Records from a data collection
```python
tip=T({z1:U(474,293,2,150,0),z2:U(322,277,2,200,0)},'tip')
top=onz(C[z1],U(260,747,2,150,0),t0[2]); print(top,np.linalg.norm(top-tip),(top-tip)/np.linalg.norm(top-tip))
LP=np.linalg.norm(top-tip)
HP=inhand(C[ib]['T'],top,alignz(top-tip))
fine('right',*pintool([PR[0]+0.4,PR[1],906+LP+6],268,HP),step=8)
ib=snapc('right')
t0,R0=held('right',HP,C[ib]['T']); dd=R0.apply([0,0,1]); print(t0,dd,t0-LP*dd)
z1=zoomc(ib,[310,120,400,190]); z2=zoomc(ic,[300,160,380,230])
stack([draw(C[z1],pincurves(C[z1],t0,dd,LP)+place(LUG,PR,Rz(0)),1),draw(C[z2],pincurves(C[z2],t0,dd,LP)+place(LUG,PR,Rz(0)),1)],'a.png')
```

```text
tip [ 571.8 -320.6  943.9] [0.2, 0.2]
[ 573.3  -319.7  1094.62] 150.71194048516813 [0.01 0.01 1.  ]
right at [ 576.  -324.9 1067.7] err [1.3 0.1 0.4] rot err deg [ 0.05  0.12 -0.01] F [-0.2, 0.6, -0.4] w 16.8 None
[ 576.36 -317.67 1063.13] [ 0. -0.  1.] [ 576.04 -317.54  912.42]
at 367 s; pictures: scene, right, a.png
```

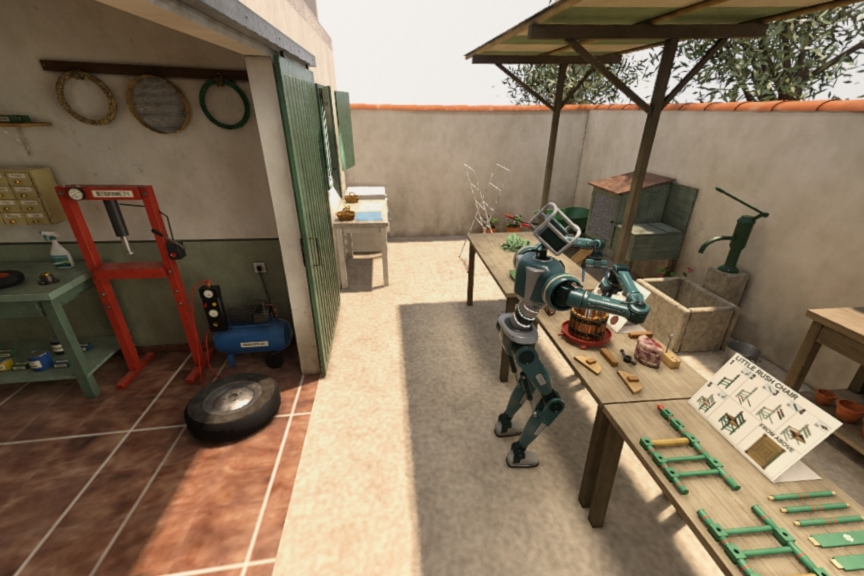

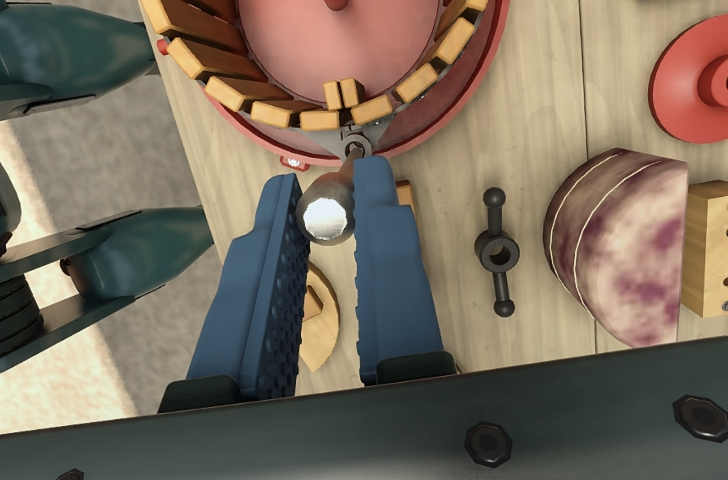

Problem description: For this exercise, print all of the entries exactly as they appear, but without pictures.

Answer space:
```python
tip=T({z1:U(474,293,2,150,0),z2:U(322,277,2,200,0)},'tip')
top=onz(C[z1],U(260,747,2,150,0),t0[2]); print(top,np.linalg.norm(top-tip),(top-tip)/np.linalg.norm(top-tip))
LP=np.linalg.norm(top-tip)
HP=inhand(C[ib]['T'],top,alignz(top-tip))
fine('right',*pintool([PR[0]+0.4,PR[1],906+LP+6],268,HP),step=8)
ib=snapc('right')
t0,R0=held('right',HP,C[ib]['T']); dd=R0.apply([0,0,1]); print(t0,dd,t0-LP*dd)
z1=zoomc(ib,[310,120,400,190]); z2=zoomc(ic,[300,160,380,230])
stack([draw(C[z1],pincurves(C[z1],t0,dd,LP)+place(LUG,PR,Rz(0)),1),draw(C[z2],pincurves(C[z2],t0,dd,LP)+place(LUG,PR,Rz(0)),1)],'a.png')
```

```text
tip [ 571.8 -320.6  943.9] [0.2, 0.2]
[ 573.3  -319.7  1094.62] 150.71194048516813 [0.01 0.01 1.  ]
right at [ 576.  -324.9 1067.7] err [1.3 0.1 0.4] rot err deg [ 0.05  0.12 -0.01] F [-0.2, 0.6, -0.4] w 16.8 None
[ 576.36 -317.67 1063.13] [ 0. -0.  1.] [ 576.04 -317.54  912.42]
at 367 s; pictures: scene, right, a.png
```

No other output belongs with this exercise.